Have not eaten uni and am not sure I want to.
Insects are out.

Carroll Graham
Carroll Graham

I stand closest to the table where it is being served! :D

Mantonat topcommenter

The foie gras is a straw man in the animal cruelty argument. People (including me) who are concerned about animal cruelty from agricultural practices need to focus their energy on the billion-dollar CAFO industry, where millions of animals are processed every year with no regard to their suffering. There are only two foie gras farms in the entire US and they are family-owned small businesses that show care and respect to their animals. But somehow people ignore the cattle feedlots, battery chicken farms, and restrictive hog farms where pigs spend their entire lives in pens so small that they can barely turn around.
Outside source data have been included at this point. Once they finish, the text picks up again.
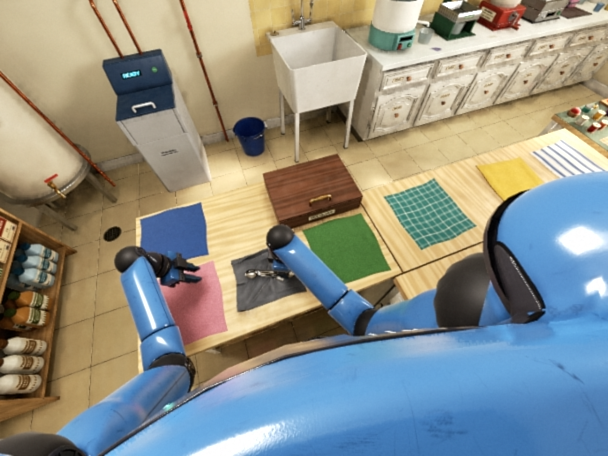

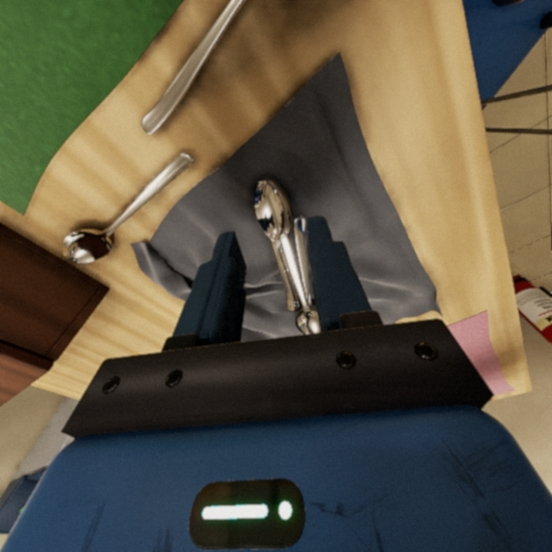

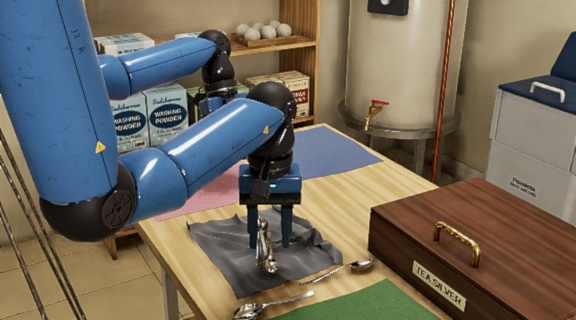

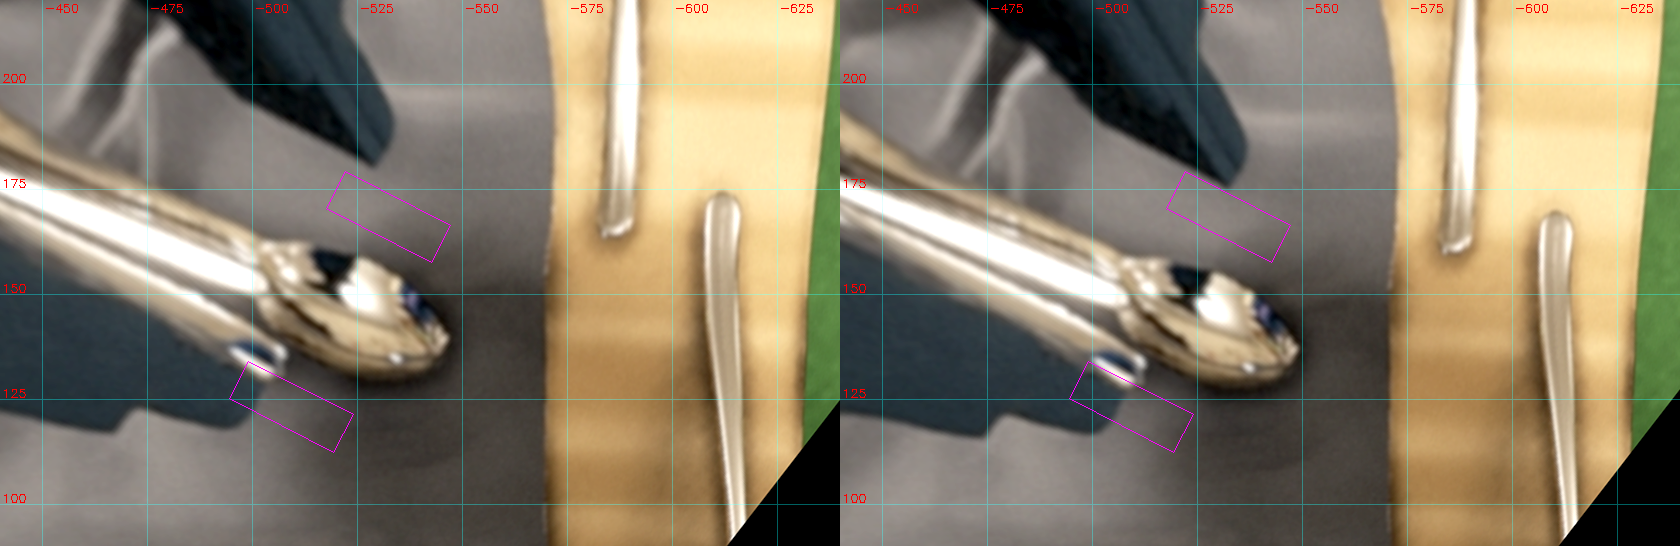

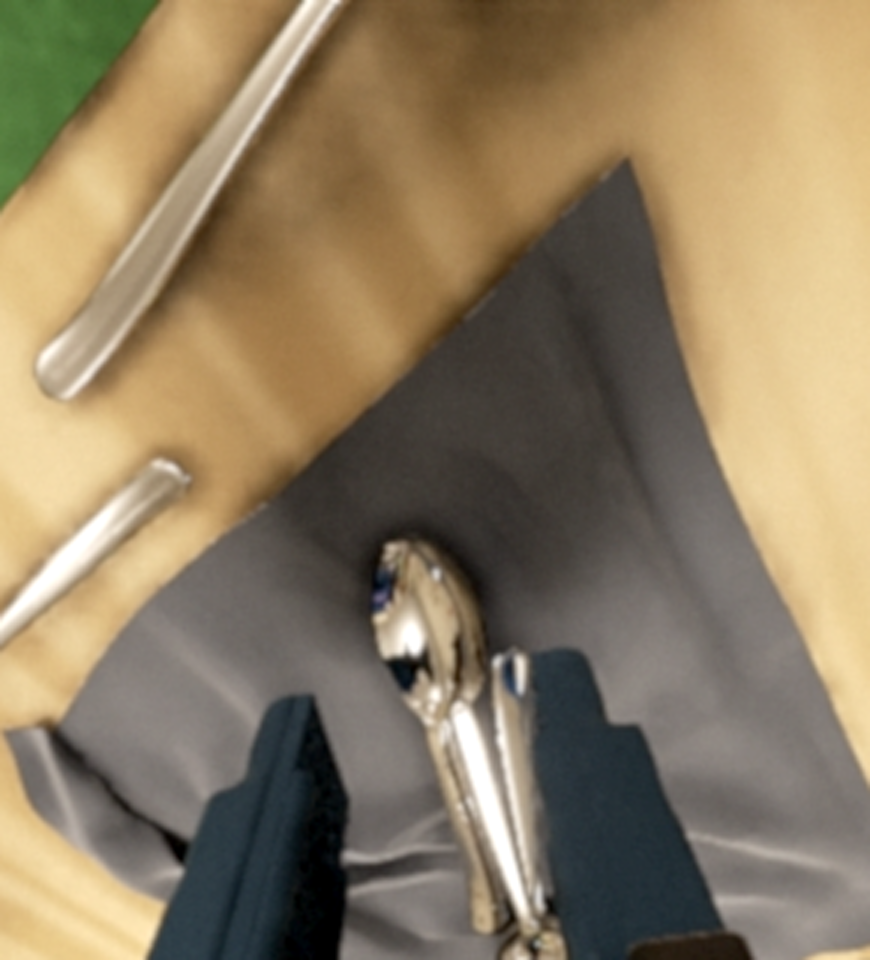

The ducks on farms like Hudson Valley Foie Gras spend the majority of their lives in natural conditions and actually volunteer for gavage (tube feeding in the fall). Ducks naturally overfeed at this time of year and their livers are genetically disposed to fattening before migration. 

There are more than likely foie gras production farms in other countries that do not meet the high standards that places like Hudson Valley adhere to. The key, as with all meat, is to know your source and support the farmers and ranchers who are doing it right. Or if you simply can't cope with death as part of the human food chain, become a vegetarian.